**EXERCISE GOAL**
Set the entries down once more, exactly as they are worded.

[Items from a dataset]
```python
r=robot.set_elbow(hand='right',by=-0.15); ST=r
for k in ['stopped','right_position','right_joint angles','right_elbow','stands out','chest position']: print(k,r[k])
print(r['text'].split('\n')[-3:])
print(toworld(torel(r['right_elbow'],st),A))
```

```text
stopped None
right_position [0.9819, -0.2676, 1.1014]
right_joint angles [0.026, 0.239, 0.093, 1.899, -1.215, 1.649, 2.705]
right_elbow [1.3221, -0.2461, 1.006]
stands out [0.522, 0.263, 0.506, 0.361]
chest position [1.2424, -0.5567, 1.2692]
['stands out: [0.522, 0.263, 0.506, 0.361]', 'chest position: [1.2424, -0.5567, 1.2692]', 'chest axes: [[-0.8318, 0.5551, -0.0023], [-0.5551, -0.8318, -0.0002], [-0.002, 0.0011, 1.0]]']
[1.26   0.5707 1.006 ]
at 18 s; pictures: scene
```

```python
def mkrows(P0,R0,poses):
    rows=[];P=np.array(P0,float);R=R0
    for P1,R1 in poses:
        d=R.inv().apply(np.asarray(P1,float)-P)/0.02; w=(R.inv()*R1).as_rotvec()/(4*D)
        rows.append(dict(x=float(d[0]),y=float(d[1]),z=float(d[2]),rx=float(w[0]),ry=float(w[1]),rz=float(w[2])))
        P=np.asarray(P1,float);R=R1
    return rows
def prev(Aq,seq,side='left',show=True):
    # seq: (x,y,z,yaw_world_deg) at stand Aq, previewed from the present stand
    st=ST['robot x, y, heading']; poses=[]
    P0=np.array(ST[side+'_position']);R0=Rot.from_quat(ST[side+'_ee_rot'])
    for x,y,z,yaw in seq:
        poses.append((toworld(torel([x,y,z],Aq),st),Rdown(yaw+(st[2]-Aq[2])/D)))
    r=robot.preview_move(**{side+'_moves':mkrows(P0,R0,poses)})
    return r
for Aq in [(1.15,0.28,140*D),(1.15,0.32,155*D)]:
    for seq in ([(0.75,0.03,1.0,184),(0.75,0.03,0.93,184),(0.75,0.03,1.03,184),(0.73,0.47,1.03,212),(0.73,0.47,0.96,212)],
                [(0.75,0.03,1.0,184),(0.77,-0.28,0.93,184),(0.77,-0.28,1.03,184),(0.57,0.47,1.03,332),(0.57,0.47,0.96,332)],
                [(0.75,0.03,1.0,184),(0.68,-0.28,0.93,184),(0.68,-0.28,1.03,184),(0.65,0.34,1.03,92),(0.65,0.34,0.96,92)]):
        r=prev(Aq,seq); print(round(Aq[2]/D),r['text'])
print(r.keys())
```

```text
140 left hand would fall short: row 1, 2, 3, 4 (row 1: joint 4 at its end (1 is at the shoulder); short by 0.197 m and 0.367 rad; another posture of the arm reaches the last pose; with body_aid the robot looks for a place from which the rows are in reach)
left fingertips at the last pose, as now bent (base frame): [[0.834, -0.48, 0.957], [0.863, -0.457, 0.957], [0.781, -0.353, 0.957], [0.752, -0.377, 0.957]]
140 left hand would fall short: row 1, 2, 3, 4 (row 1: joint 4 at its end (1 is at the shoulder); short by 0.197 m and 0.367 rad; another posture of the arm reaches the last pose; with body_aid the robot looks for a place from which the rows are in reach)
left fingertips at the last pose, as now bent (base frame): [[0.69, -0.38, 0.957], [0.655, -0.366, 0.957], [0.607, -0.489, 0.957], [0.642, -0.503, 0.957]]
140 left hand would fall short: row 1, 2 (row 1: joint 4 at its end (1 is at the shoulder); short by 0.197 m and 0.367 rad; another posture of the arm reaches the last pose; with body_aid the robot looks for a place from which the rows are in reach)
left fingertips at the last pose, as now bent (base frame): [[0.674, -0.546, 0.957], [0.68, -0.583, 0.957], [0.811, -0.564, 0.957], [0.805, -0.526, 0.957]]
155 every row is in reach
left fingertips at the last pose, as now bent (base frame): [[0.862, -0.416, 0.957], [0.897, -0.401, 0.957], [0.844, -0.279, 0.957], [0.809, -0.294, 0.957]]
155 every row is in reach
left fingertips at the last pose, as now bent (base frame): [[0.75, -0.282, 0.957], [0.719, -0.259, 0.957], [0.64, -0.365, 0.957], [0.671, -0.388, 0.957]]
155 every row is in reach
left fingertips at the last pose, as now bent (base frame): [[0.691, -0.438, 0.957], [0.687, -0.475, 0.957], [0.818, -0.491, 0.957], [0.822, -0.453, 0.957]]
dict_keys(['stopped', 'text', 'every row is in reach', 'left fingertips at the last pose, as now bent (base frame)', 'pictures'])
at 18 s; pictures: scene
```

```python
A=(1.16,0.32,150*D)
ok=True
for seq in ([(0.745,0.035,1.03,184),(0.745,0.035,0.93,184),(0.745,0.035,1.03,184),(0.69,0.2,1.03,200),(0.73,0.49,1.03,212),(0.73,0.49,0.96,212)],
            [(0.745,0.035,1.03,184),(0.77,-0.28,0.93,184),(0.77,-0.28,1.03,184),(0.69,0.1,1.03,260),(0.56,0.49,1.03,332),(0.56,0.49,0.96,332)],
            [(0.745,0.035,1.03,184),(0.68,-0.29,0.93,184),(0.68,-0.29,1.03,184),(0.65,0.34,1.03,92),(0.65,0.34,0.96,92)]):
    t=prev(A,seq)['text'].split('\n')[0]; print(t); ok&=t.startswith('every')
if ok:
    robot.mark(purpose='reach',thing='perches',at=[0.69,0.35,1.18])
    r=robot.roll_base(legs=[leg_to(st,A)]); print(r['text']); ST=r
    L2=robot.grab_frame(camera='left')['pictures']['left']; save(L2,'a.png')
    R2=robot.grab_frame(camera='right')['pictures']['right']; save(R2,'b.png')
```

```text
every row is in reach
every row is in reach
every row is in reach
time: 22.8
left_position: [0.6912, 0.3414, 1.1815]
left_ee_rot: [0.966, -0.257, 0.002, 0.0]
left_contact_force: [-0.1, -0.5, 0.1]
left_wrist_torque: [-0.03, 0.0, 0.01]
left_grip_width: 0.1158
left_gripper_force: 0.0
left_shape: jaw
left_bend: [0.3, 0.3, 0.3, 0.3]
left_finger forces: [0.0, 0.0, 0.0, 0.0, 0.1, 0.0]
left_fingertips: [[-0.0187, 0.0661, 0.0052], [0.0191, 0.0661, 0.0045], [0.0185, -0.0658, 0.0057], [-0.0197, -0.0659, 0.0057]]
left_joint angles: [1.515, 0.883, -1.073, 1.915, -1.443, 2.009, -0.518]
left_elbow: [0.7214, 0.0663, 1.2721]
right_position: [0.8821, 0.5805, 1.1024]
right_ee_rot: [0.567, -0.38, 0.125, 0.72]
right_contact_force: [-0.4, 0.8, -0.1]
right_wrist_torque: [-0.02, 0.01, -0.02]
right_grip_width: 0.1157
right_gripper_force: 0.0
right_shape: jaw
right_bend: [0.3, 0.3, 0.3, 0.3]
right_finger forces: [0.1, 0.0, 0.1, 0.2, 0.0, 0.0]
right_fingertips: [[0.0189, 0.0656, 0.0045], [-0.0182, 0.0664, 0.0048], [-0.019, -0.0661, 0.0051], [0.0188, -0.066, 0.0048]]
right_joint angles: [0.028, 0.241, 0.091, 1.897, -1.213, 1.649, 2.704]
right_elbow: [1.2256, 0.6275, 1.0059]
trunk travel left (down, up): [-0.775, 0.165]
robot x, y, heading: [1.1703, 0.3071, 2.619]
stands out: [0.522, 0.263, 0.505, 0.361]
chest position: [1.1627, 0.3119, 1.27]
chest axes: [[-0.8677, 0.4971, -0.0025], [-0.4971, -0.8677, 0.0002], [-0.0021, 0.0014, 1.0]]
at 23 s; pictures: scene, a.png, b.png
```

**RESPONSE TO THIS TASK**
```python
r=robot.set_elbow(hand='right',by=-0.15); ST=r
for k in ['stopped','right_position','right_joint angles','right_elbow','stands out','chest position']: print(k,r[k])
print(r['text'].split('\n')[-3:])
print(toworld(torel(r['right_elbow'],st),A))
```

```text
stopped None
right_position [0.9819, -0.2676, 1.1014]
right_joint angles [0.026, 0.239, 0.093, 1.899, -1.215, 1.649, 2.705]
right_elbow [1.3221, -0.2461, 1.006]
stands out [0.522, 0.263, 0.506, 0.361]
chest position [1.2424, -0.5567, 1.2692]
['stands out: [0.522, 0.263, 0.506, 0.361]', 'chest position: [1.2424, -0.5567, 1.2692]', 'chest axes: [[-0.8318, 0.5551, -0.0023], [-0.5551, -0.8318, -0.0002], [-0.002, 0.0011, 1.0]]']
[1.26   0.5707 1.006 ]
at 18 s; pictures: scene
```

```python
def mkrows(P0,R0,poses):
    rows=[];P=np.array(P0,float);R=R0
    for P1,R1 in poses:
        d=R.inv().apply(np.asarray(P1,float)-P)/0.02; w=(R.inv()*R1).as_rotvec()/(4*D)
        rows.append(dict(x=float(d[0]),y=float(d[1]),z=float(d[2]),rx=float(w[0]),ry=float(w[1]),rz=float(w[2])))
        P=np.asarray(P1,float);R=R1
    return rows
def prev(Aq,seq,side='left',show=True):
    # seq: (x,y,z,yaw_world_deg) at stand Aq, previewed from the present stand
    st=ST['robot x, y, heading']; poses=[]
    P0=np.array(ST[side+'_position']);R0=Rot.from_quat(ST[side+'_ee_rot'])
    for x,y,z,yaw in seq:
        poses.append((toworld(torel([x,y,z],Aq),st),Rdown(yaw+(st[2]-Aq[2])/D)))
    r=robot.preview_move(**{side+'_moves':mkrows(P0,R0,poses)})
    return r
for Aq in [(1.15,0.28,140*D),(1.15,0.32,155*D)]:
    for seq in ([(0.75,0.03,1.0,184),(0.75,0.03,0.93,184),(0.75,0.03,1.03,184),(0.73,0.47,1.03,212),(0.73,0.47,0.96,212)],
                [(0.75,0.03,1.0,184),(0.77,-0.28,0.93,184),(0.77,-0.28,1.03,184),(0.57,0.47,1.03,332),(0.57,0.47,0.96,332)],
                [(0.75,0.03,1.0,184),(0.68,-0.28,0.93,184),(0.68,-0.28,1.03,184),(0.65,0.34,1.03,92),(0.65,0.34,0.96,92)]):
        r=prev(Aq,seq); print(round(Aq[2]/D),r['text'])
print(r.keys())
```

```text
140 left hand would fall short: row 1, 2, 3, 4 (row 1: joint 4 at its end (1 is at the shoulder); short by 0.197 m and 0.367 rad; another posture of the arm reaches the last pose; with body_aid the robot looks for a place from which the rows are in reach)
left fingertips at the last pose, as now bent (base frame): [[0.834, -0.48, 0.957], [0.863, -0.457, 0.957], [0.781, -0.353, 0.957], [0.752, -0.377, 0.957]]
140 left hand would fall short: row 1, 2, 3, 4 (row 1: joint 4 at its end (1 is at the shoulder); short by 0.197 m and 0.367 rad; another posture of the arm reaches the last pose; with body_aid the robot looks for a place from which the rows are in reach)
left fingertips at the last pose, as now bent (base frame): [[0.69, -0.38, 0.957], [0.655, -0.366, 0.957], [0.607, -0.489, 0.957], [0.642, -0.503, 0.957]]
140 left hand would fall short: row 1, 2 (row 1: joint 4 at its end (1 is at the shoulder); short by 0.197 m and 0.367 rad; another posture of the arm reaches the last pose; with body_aid the robot looks for a place from which the rows are in reach)
left fingertips at the last pose, as now bent (base frame): [[0.674, -0.546, 0.957], [0.68, -0.583, 0.957], [0.811, -0.564, 0.957], [0.805, -0.526, 0.957]]
155 every row is in reach
left fingertips at the last pose, as now bent (base frame): [[0.862, -0.416, 0.957], [0.897, -0.401, 0.957], [0.844, -0.279, 0.957], [0.809, -0.294, 0.957]]
155 every row is in reach
left fingertips at the last pose, as now bent (base frame): [[0.75, -0.282, 0.957], [0.719, -0.259, 0.957], [0.64, -0.365, 0.957], [0.671, -0.388, 0.957]]
155 every row is in reach
left fingertips at the last pose, as now bent (base frame): [[0.691, -0.438, 0.957], [0.687, -0.475, 0.957], [0.818, -0.491, 0.957], [0.822, -0.453, 0.957]]
dict_keys(['stopped', 'text', 'every row is in reach', 'left fingertips at the last pose, as now bent (base frame)', 'pictures'])
at 18 s; pictures: scene
```

```python
A=(1.16,0.32,150*D)
ok=True
for seq in ([(0.745,0.035,1.03,184),(0.745,0.035,0.93,184),(0.745,0.035,1.03,184),(0.69,0.2,1.03,200),(0.73,0.49,1.03,212),(0.73,0.49,0.96,212)],
            [(0.745,0.035,1.03,184),(0.77,-0.28,0.93,184),(0.77,-0.28,1.03,184),(0.69,0.1,1.03,260),(0.56,0.49,1.03,332),(0.56,0.49,0.96,332)],
            [(0.745,0.035,1.03,184),(0.68,-0.29,0.93,184),(0.68,-0.29,1.03,184),(0.65,0.34,1.03,92),(0.65,0.34,0.96,92)]):
    t=prev(A,seq)['text'].split('\n')[0]; print(t); ok&=t.startswith('every')
if ok:
    robot.mark(purpose='reach',thing='perches',at=[0.69,0.35,1.18])
    r=robot.roll_base(legs=[leg_to(st,A)]); print(r['text']); ST=r
    L2=robot.grab_frame(camera='left')['pictures']['left']; save(L2,'a.png')
    R2=robot.grab_frame(camera='right')['pictures']['right']; save(R2,'b.png')
```

```text
every row is in reach
every row is in reach
every row is in reach
time: 22.8
left_position: [0.6912, 0.3414, 1.1815]
left_ee_rot: [0.966, -0.257, 0.002, 0.0]
left_contact_force: [-0.1, -0.5, 0.1]
left_wrist_torque: [-0.03, 0.0, 0.01]
left_grip_width: 0.1158
left_gripper_force: 0.0
left_shape: jaw
left_bend: [0.3, 0.3, 0.3, 0.3]
left_finger forces: [0.0, 0.0, 0.0, 0.0, 0.1, 0.0]
left_fingertips: [[-0.0187, 0.0661, 0.0052], [0.0191, 0.0661, 0.0045], [0.0185, -0.0658, 0.0057], [-0.0197, -0.0659, 0.0057]]
left_joint angles: [1.515, 0.883, -1.073, 1.915, -1.443, 2.009, -0.518]
left_elbow: [0.7214, 0.0663, 1.2721]
right_position: [0.8821, 0.5805, 1.1024]
right_ee_rot: [0.567, -0.38, 0.125, 0.72]
right_contact_force: [-0.4, 0.8, -0.1]
right_wrist_torque: [-0.02, 0.01, -0.02]
right_grip_width: 0.1157
right_gripper_force: 0.0
right_shape: jaw
right_bend: [0.3, 0.3, 0.3, 0.3]
right_finger forces: [0.1, 0.0, 0.1, 0.2, 0.0, 0.0]
right_fingertips: [[0.0189, 0.0656, 0.0045], [-0.0182, 0.0664, 0.0048], [-0.019, -0.0661, 0.0051], [0.0188, -0.066, 0.0048]]
right_joint angles: [0.028, 0.241, 0.091, 1.897, -1.213, 1.649, 2.704]
right_elbow: [1.2256, 0.6275, 1.0059]
trunk travel left (down, up): [-0.775, 0.165]
robot x, y, heading: [1.1703, 0.3071, 2.619]
stands out: [0.522, 0.263, 0.505, 0.361]
chest position: [1.1627, 0.3119, 1.27]
chest axes: [[-0.8677, 0.4971, -0.0025], [-0.4971, -0.8677, 0.0002], [-0.0021, 0.0014, 1.0]]
at 23 s; pictures: scene, a.png, b.png
```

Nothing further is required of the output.